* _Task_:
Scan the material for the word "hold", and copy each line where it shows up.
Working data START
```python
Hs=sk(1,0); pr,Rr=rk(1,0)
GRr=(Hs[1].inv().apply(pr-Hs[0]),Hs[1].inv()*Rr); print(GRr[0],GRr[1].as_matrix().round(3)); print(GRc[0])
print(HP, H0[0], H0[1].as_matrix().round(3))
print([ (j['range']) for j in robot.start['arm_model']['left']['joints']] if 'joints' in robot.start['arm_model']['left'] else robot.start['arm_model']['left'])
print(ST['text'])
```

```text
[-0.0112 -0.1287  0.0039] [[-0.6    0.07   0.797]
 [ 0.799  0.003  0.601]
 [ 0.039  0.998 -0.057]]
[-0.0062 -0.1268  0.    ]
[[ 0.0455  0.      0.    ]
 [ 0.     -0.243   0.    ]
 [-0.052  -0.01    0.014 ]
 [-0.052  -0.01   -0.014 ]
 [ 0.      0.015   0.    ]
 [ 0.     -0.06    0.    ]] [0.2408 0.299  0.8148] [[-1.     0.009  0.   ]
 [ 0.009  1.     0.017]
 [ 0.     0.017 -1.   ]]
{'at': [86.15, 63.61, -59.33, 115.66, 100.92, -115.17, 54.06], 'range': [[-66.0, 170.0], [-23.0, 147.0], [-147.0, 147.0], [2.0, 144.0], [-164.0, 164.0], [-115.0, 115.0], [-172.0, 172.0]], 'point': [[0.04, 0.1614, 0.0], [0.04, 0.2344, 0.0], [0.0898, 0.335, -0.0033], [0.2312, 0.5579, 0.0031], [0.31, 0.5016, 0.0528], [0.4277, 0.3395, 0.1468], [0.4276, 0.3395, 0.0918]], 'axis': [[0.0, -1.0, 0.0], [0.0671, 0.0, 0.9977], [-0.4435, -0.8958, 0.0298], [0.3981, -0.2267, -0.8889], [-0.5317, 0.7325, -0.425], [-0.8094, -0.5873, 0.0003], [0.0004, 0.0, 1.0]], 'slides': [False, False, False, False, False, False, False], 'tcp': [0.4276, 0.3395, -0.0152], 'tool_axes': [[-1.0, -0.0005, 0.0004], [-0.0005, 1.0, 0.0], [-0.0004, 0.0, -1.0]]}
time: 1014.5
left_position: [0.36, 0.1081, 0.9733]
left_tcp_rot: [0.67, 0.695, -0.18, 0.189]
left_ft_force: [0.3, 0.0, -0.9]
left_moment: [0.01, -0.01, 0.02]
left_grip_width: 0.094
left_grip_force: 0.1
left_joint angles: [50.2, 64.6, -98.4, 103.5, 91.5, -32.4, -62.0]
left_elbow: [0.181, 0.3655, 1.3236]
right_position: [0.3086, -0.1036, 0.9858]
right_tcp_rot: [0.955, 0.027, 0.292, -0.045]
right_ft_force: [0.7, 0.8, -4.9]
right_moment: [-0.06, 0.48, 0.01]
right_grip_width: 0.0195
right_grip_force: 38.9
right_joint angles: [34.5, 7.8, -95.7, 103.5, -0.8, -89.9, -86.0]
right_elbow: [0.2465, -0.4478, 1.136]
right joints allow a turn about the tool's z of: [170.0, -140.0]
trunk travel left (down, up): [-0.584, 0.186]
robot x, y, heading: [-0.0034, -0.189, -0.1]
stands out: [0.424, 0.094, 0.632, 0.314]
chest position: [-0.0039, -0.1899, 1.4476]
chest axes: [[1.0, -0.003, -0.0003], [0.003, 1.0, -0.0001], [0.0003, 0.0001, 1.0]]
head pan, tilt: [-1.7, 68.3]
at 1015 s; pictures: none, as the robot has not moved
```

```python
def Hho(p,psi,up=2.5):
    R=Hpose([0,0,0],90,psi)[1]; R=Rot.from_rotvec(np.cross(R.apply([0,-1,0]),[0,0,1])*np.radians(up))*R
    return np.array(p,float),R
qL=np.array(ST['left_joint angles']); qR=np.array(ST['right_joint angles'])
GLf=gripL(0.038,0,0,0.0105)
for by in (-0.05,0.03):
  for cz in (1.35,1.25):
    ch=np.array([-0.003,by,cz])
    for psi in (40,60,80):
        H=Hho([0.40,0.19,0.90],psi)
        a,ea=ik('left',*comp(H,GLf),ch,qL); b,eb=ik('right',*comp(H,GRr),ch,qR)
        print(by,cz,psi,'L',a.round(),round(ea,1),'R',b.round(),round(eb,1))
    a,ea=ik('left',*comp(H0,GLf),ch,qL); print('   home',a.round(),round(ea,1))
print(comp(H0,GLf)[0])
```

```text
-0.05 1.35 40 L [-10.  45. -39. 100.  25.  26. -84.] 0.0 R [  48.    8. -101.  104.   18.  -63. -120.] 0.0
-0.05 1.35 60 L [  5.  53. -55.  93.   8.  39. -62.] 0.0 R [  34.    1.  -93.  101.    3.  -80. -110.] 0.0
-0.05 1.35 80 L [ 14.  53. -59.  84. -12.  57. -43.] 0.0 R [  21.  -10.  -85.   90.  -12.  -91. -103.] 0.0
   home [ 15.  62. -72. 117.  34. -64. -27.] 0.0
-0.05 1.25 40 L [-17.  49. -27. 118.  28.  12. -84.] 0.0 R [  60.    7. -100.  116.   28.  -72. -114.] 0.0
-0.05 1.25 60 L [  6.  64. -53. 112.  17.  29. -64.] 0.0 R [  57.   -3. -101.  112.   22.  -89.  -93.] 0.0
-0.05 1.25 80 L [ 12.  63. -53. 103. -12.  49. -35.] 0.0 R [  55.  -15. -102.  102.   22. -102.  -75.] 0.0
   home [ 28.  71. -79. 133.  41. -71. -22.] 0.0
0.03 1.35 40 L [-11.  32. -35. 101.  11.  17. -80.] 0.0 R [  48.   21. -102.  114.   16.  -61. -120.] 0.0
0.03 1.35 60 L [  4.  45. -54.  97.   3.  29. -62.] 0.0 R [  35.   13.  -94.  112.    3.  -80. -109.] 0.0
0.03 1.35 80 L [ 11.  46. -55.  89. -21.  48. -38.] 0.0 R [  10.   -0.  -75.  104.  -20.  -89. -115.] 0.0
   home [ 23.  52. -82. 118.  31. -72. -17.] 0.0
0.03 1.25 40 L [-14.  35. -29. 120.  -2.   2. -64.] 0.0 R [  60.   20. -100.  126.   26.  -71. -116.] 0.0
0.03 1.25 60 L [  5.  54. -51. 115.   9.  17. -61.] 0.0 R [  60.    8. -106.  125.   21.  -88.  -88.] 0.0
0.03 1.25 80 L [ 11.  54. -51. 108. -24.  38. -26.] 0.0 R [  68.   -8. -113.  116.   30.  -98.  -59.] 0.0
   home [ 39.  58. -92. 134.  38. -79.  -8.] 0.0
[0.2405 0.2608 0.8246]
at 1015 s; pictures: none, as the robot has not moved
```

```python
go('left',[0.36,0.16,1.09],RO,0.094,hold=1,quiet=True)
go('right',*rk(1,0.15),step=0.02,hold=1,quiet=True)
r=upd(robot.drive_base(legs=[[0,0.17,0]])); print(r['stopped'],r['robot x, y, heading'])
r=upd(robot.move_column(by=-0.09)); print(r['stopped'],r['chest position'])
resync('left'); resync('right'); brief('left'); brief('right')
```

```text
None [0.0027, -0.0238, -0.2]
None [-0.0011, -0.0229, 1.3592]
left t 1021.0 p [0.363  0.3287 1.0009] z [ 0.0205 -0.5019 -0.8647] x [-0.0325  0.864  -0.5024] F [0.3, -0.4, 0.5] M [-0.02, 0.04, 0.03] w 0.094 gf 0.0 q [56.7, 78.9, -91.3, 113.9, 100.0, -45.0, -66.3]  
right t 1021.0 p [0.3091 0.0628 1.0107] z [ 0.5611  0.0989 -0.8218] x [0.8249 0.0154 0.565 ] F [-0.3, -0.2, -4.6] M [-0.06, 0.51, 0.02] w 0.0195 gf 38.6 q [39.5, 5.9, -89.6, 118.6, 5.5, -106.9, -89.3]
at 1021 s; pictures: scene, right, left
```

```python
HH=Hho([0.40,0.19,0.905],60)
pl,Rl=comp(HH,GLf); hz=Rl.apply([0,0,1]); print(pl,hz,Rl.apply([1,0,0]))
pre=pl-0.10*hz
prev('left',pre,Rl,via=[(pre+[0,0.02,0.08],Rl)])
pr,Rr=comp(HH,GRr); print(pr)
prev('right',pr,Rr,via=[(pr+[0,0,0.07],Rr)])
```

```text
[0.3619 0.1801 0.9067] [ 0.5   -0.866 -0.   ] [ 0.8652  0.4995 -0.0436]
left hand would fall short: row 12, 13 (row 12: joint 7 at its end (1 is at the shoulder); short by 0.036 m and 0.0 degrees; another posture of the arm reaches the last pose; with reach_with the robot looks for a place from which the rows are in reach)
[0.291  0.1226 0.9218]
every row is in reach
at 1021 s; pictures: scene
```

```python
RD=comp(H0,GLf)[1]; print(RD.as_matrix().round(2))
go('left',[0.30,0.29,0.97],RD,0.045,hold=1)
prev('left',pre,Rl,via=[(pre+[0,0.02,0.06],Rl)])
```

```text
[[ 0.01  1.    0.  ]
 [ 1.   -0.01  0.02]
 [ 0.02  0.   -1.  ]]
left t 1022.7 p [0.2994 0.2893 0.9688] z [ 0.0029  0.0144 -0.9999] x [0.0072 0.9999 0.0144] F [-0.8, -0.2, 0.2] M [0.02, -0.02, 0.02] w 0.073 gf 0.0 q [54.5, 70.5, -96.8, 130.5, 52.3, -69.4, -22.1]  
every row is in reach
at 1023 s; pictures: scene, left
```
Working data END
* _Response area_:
go('left',[0.36,0.16,1.09],RO,0.094,hold=1,quiet=True)
go('right',*rk(1,0.15),step=0.02,hold=1,quiet=True)
go('left',[0.30,0.29,0.97],RD,0.045,hold=1)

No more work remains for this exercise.